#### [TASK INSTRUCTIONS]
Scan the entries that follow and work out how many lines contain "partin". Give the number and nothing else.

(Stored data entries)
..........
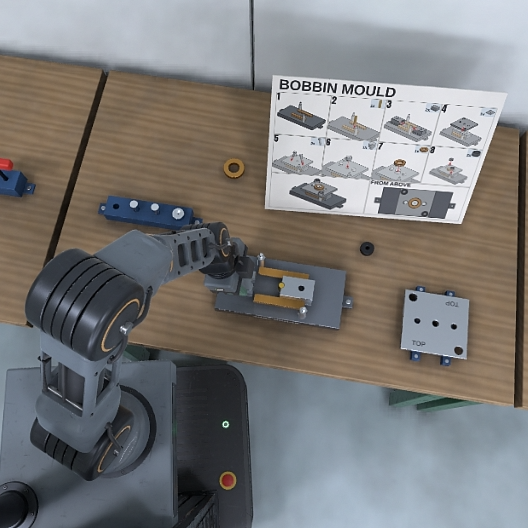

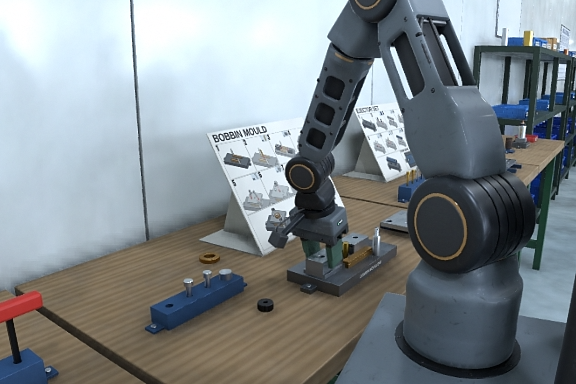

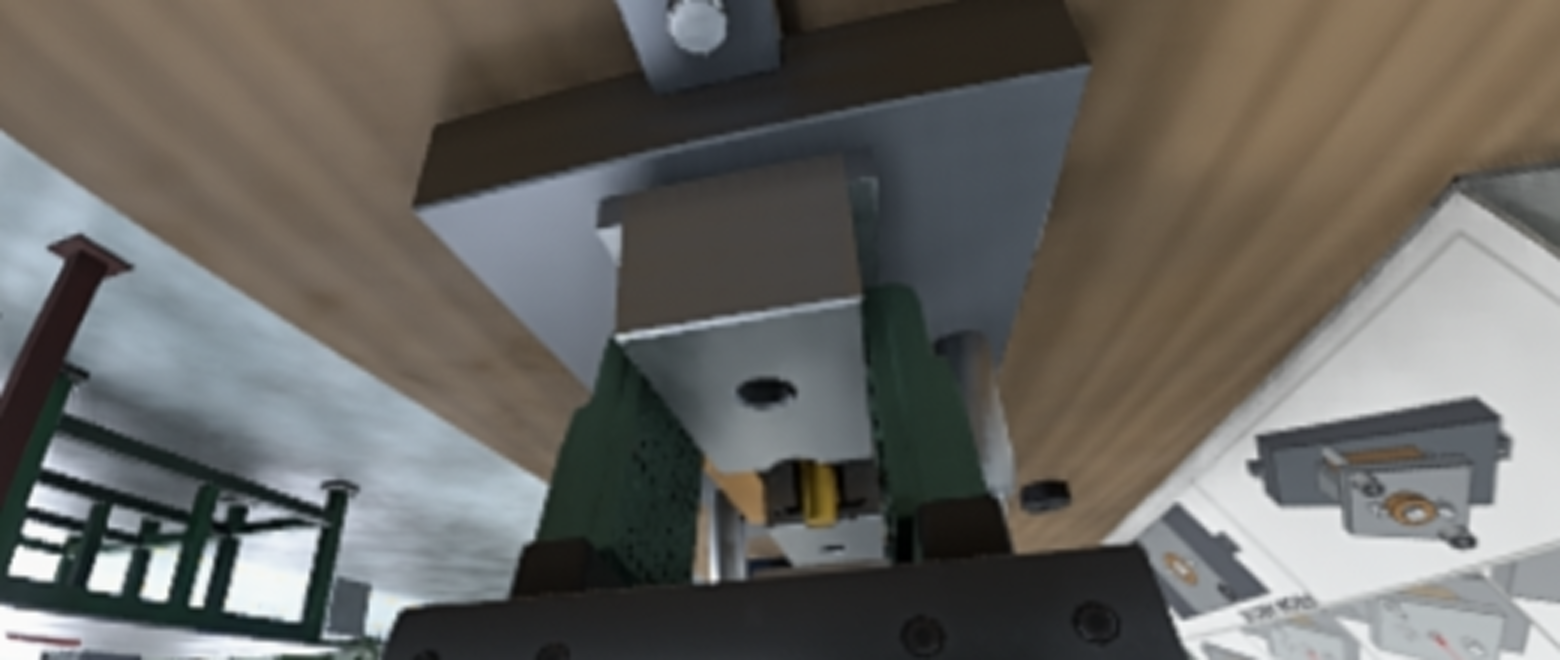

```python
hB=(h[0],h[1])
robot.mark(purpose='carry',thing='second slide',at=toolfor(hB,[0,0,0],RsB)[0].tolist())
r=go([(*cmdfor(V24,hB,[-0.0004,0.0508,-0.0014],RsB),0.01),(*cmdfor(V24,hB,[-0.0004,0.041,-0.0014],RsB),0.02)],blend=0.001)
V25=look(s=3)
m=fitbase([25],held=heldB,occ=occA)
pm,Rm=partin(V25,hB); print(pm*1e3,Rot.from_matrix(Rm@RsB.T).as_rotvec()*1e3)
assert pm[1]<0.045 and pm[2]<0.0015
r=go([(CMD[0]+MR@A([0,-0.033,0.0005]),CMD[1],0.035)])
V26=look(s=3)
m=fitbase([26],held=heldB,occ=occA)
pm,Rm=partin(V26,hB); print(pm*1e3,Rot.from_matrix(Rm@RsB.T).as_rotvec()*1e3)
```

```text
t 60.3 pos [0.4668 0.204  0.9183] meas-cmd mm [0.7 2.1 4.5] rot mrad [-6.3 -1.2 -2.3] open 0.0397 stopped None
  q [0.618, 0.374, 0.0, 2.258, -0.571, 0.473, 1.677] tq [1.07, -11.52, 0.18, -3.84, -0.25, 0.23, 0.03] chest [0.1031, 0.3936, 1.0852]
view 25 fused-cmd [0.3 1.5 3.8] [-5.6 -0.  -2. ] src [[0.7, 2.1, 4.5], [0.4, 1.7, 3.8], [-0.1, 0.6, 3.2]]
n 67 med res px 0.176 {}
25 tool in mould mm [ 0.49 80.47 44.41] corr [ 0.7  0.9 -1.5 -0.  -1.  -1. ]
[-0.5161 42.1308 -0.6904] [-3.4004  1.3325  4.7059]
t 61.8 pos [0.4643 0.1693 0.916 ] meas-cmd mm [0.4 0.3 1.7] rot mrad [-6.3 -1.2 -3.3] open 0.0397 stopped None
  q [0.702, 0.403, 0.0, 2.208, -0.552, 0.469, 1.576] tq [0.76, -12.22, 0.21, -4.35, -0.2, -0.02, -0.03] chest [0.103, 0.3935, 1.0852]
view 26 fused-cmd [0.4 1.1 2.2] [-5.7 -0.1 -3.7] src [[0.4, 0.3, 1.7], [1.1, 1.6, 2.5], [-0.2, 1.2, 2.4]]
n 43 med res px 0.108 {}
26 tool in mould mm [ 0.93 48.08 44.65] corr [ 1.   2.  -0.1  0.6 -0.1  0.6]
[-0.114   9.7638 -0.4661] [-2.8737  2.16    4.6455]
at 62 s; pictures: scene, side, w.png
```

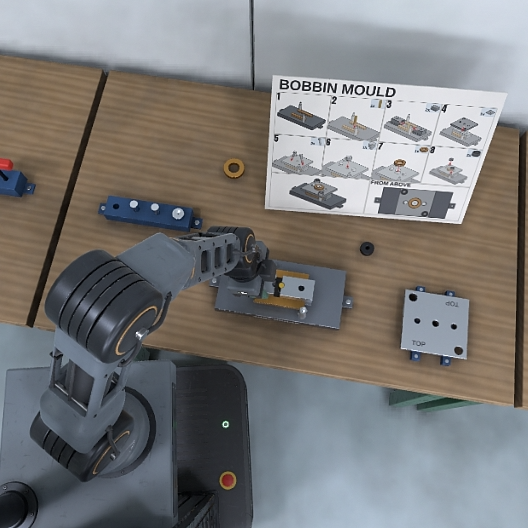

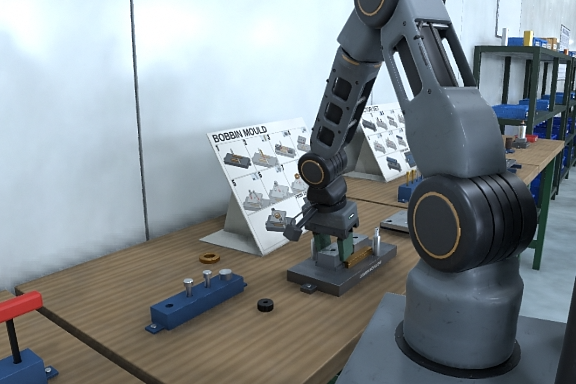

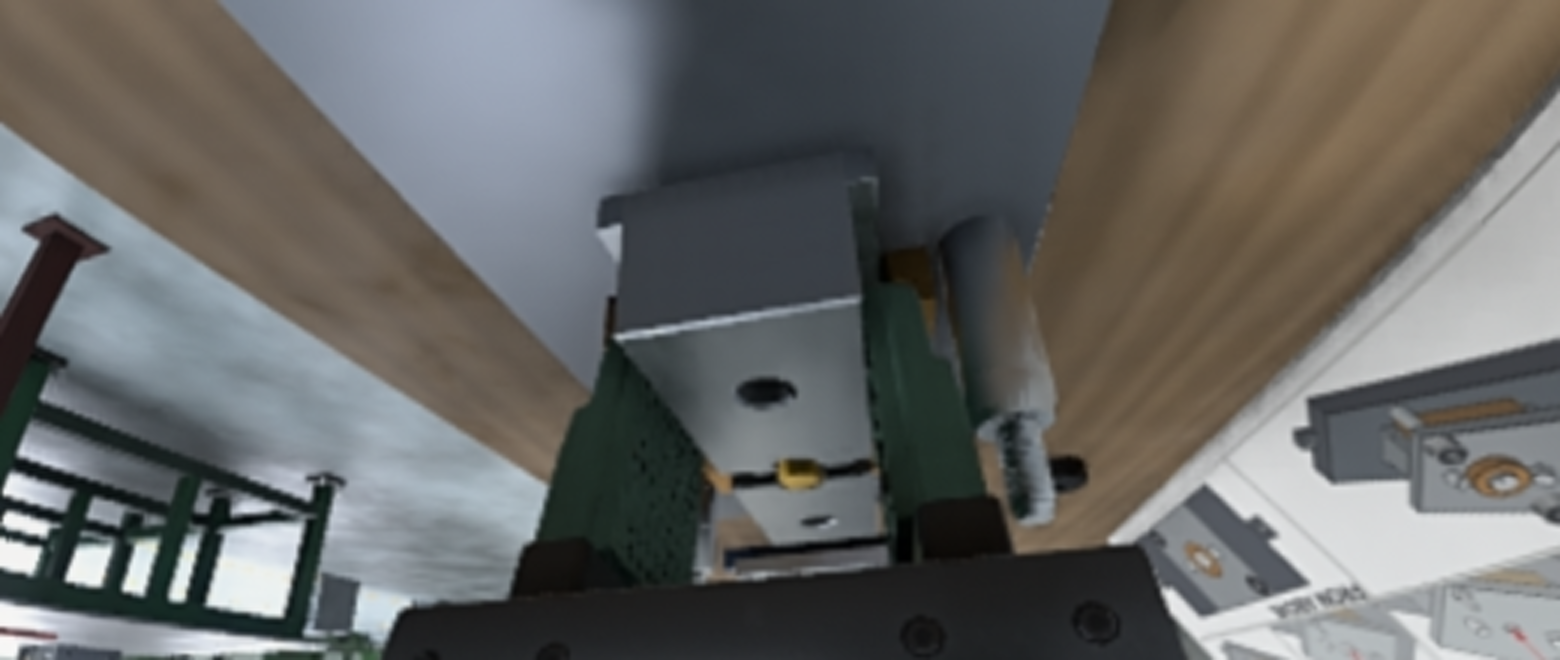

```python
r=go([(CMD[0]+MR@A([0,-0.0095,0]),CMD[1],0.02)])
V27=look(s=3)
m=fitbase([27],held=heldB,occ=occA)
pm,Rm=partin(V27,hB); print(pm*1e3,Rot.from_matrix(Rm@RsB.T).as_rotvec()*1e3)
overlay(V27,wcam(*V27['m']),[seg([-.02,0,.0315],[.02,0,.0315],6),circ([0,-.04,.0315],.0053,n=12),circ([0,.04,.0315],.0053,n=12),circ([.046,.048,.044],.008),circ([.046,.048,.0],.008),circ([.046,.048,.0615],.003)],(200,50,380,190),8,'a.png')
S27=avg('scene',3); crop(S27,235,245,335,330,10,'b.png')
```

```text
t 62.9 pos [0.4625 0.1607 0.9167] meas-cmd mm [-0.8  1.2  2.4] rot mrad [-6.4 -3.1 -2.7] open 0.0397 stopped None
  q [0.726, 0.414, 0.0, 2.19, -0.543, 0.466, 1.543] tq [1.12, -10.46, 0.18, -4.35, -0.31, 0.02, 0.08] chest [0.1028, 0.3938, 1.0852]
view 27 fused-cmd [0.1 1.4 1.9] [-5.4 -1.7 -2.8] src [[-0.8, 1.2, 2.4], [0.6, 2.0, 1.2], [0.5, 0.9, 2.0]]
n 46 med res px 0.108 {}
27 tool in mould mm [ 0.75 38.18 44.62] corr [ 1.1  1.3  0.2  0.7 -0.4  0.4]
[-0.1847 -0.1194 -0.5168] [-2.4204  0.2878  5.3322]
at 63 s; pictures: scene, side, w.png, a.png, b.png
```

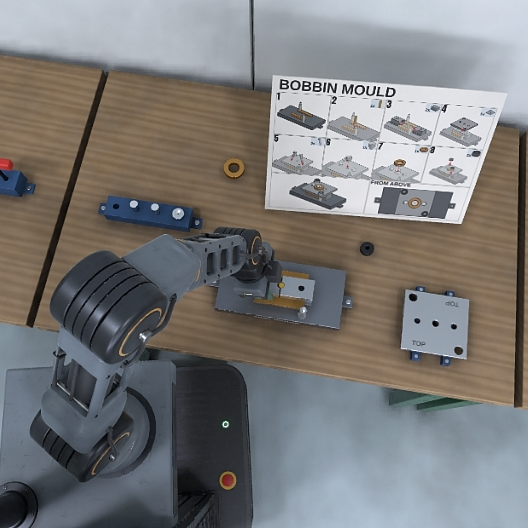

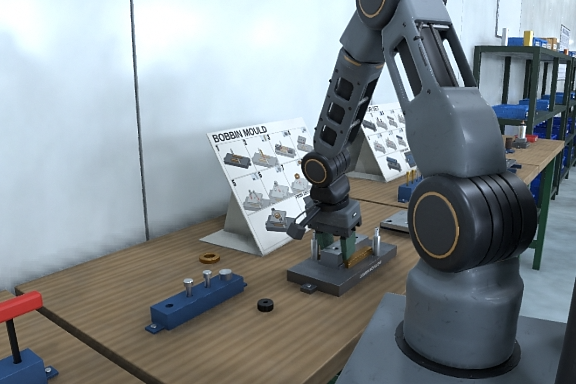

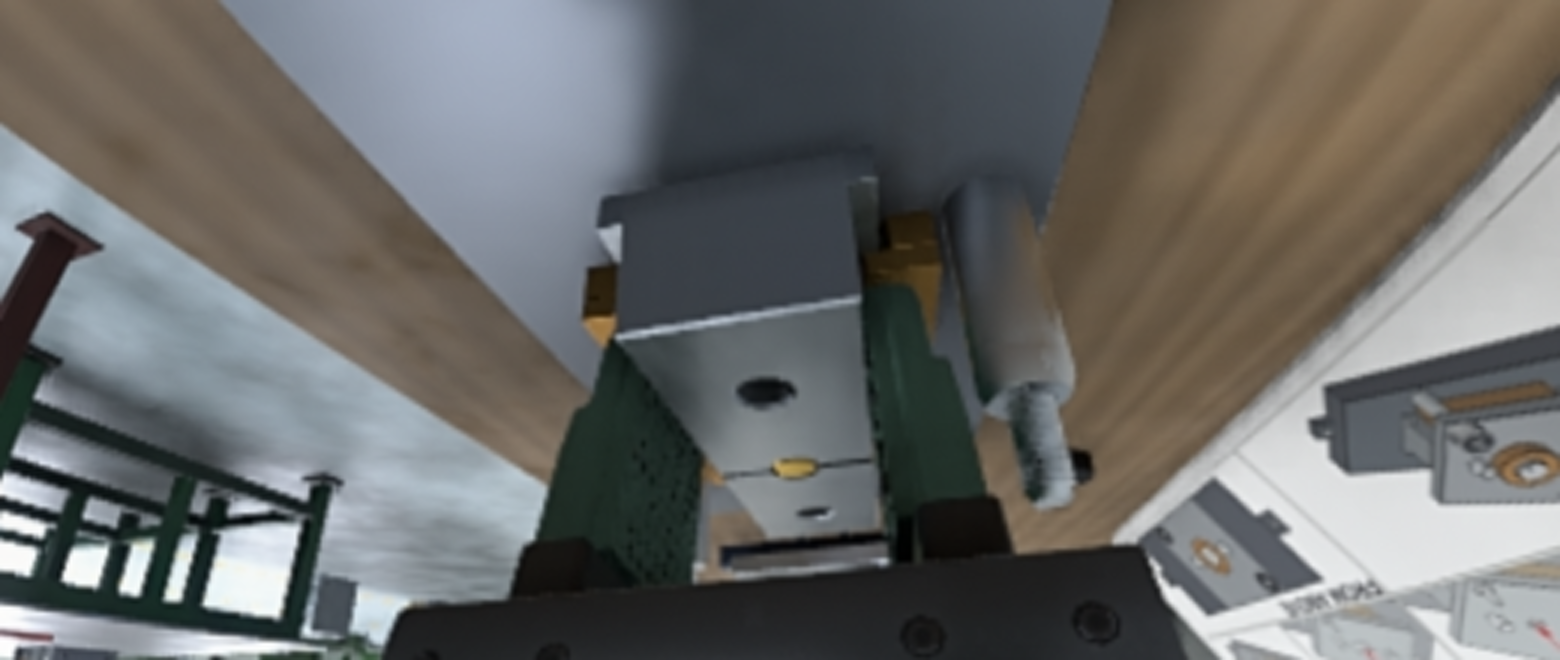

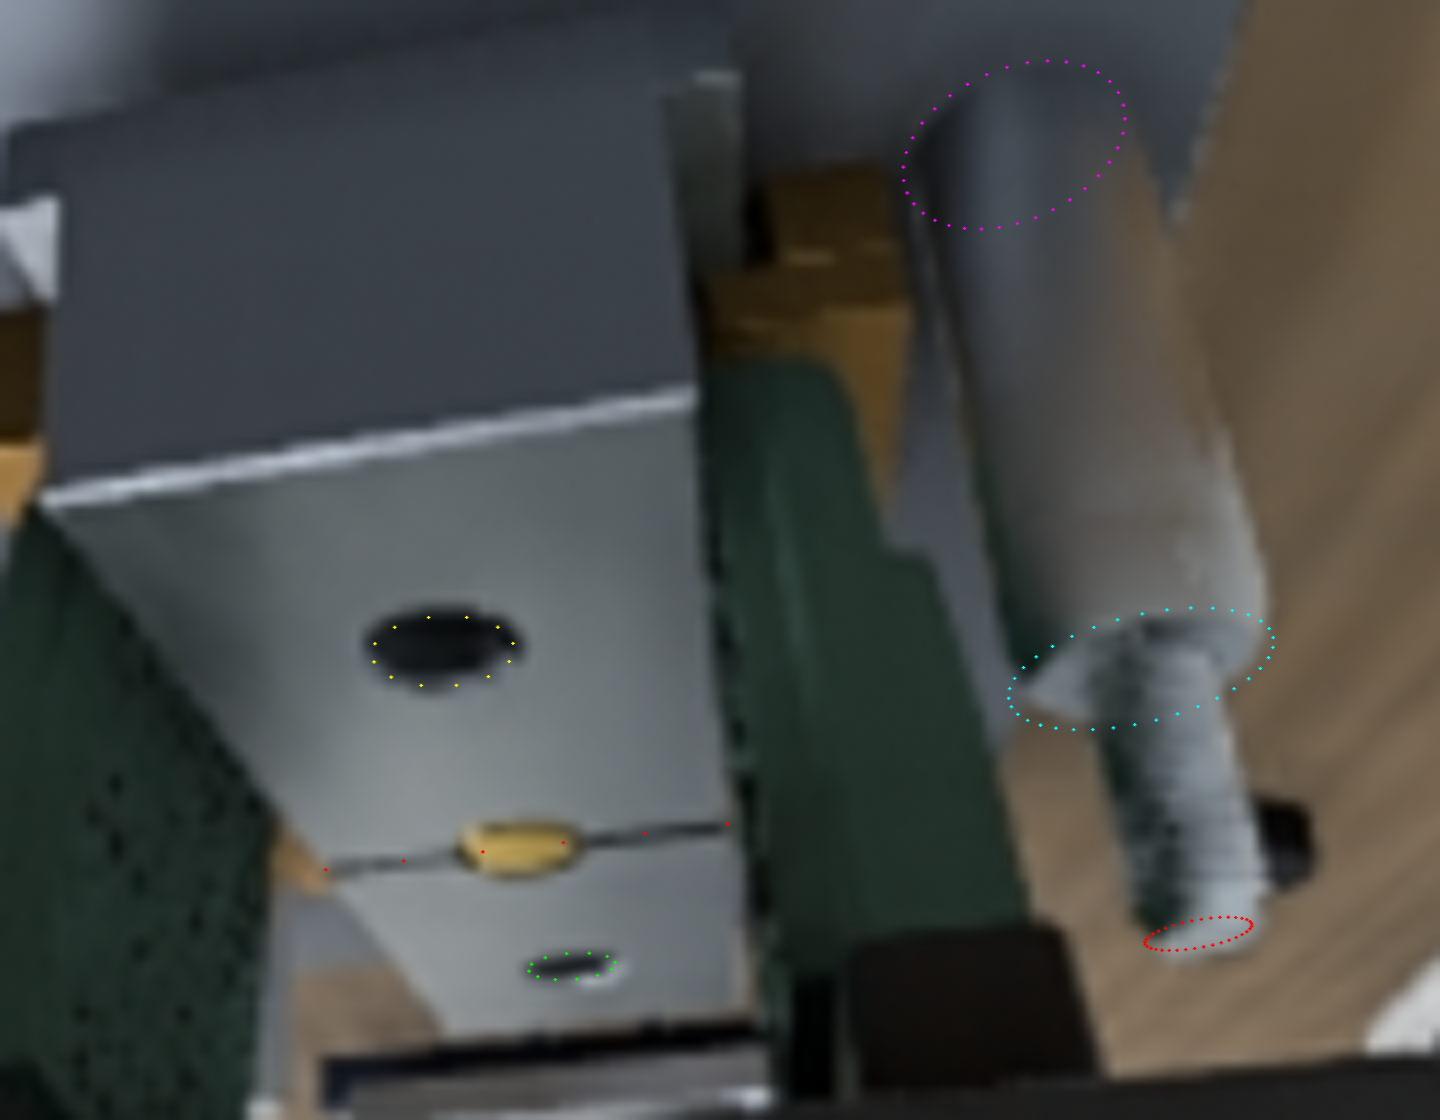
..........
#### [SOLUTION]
3